Les parois doivent présenter une bonne étanchéité à l'air et au vent, afin de garantir leur pouvoir isolant. Il est important de distinguer ventilation et fuites d'air non contrôlées (par infiltration d'air froid et exfiltration d'air chaud) :

  • La ventilation se réalise au moyen de systèmes qui permettent un apport d'air frais souhaité

  • Les fuites d'air sont purement forfuites et non désirées

Les conséquences des fuites d'air dans une paroi sont :

  • une consommation de chauffage plus élévée
  • des courants d'air gênants
  • des performances acoustiques moindres

Les fuites d'air les plus importantes :

  • Pourtour des châssis
  • Raccords de toiture au faîte et en pied
  • Percements pour éclairage

 

Plans, cahier spécial des charges et chantier

Les détails constructifs délicats du projet d'habitation doivent faire l'objet d'une description précise dans le dossier d'exécution (plans, cahier des charges...). Lors de l'exécution, sur chantier, leur réalisation correcte sera soigneusement vérifiée.

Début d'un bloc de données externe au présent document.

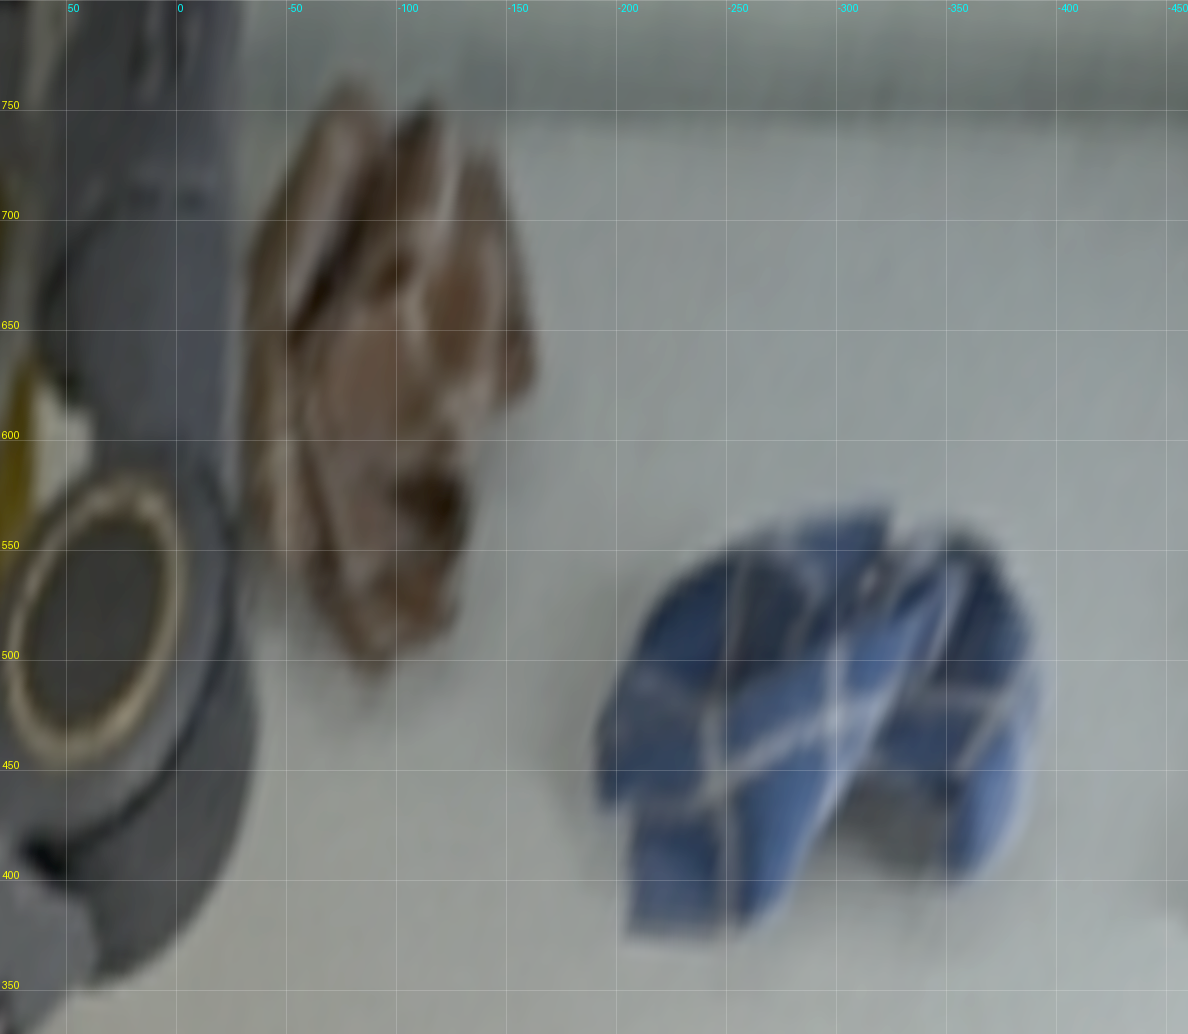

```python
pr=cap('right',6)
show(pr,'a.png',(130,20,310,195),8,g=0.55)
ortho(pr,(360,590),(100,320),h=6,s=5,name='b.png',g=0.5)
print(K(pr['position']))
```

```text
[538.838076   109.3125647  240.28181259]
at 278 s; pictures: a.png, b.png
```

Le degré d'étanchéité à l'air d'un bâtiment influence fortement sa performance énergétique. Pour connaître ce degré, il est nécessaire d'effectuer un test d'étanchéité à l'air (souvent nommé test « Blower Door »)

 

Le test d'étanchéité à l'air

Pour connaître le débit de fuite, il faut effectuer un test d'étanchéité à l'air, dit d'infiltrométrie (ou test «BlowerDoor »),conformément aux spécifications en vigueur en Wallonie. Toutes les ouvertures (portes, fenêtres, hotte de cuisine...) étant fermées, le bâtiment est mis en surpression ou en dépression à l'aide d'une «porte à ventilateur » installée dans l'ouverture d'une porte ou d'une fenêtre de la maison. Un tel équipement permet de calculer le volume d'air qui s'échappe en un temps donné et ainsi de déterminer le débit total de fuite.

Plus le débit de fuite est petit, plus la maison est étanche. Grâce à une bonne mise en oeuvre des membranes d'étanchéité à l'air du bâtiment (pare-vapeur ou freine-vapeur), on peut obtenir des valeurs de débit de fuite inférieures à 3m³/hm².